In electoral politics, more outspoken progressives, particularly democratic socialist politicians like Cori Bush, Jamaal Bowman, and Ilhan Omar who are more willing to name and challenge the military-industrial complex, reflect the growing organization in the U.S. of young Black, Indigenous, and people of color who are descendants of immigrants from parts of the world that have directly experienced U.S. imperialism.
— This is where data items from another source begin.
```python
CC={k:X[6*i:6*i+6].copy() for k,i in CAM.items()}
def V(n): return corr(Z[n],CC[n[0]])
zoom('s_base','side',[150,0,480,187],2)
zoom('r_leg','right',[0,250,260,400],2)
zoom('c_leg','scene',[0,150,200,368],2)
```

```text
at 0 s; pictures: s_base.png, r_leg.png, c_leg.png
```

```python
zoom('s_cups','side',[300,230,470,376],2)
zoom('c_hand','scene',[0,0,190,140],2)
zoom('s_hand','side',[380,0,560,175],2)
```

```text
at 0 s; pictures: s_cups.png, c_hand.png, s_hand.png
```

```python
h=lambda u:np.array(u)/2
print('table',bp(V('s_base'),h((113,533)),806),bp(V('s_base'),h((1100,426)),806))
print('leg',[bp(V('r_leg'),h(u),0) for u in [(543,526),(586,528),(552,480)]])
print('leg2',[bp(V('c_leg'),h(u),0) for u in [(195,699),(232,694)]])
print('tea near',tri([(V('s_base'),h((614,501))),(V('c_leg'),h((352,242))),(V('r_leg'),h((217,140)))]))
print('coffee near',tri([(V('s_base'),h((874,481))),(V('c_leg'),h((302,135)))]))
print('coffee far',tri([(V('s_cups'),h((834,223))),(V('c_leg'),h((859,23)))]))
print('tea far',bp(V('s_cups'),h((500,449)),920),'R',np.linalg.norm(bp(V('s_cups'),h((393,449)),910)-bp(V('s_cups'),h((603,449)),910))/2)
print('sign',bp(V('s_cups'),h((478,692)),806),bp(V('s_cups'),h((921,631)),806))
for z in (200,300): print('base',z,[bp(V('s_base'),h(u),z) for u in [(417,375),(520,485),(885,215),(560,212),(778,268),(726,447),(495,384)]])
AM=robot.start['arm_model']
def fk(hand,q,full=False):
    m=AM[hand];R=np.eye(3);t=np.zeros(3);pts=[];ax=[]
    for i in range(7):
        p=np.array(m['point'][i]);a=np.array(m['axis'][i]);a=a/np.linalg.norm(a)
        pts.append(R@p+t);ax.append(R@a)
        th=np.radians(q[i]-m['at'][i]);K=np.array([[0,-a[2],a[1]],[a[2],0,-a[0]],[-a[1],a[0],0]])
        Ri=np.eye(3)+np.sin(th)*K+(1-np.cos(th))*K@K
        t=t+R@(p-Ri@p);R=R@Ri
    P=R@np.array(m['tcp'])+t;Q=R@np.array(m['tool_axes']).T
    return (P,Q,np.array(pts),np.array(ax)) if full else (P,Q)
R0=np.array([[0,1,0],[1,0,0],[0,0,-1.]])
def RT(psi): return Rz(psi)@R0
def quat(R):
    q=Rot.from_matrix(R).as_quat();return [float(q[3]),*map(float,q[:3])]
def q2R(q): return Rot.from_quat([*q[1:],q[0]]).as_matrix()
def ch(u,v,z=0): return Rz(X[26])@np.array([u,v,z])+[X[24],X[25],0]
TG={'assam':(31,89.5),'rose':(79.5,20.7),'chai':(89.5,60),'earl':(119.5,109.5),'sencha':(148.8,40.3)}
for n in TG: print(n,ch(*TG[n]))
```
Activism against the military-industrial complex can only go so far without the power of organized labor. The Pentagon is effectively this country’s largest jobs program, with well-paying unionized manufacturing jobs distributed across many working class communities given few other options. In the 1990s, there was a national push for a “peace dividend” to shift resources away from the military after the Cold War, which had significant support from labor unions whose leaders pushed aggressively for military conversion planning and even Pentagon spending cuts. That kind of union support seems like a remote possibility now, with the labor movement historically weak and militarization so pervasive, but it’s crucial to rebuild.

Conclusion

During an unprecedented crisis, there are plenty of openings in the near term to make the political case for specific changes in U.S. budget priorities. The need to envision a coherent global order that makes real peace and justice possible, and build a solid power base within U.S. society to enact it in solidarity with people around the world, is more crucial than ever.

Biden talks a great deal about the need to restore the “soul of the nation.” He, and anyone who agrees, would do well to heed the words of Martin Luther King, Jr., in his famous “Beyond Vietnam” speech: “A nation that continues year after year to spend more money on military defense than on programs of social uplift is approaching spiritual death.” That was over 50 years ago. If the richest and most powerful nation in the world is to maintain any kind of integrity beyond the current political crises, it is well overdue for a revolution of values.

Ashik Siddique is research analyst for the National Priorities Project at the Institute for Policy Studied, working on analysis of the federal budget and military spending.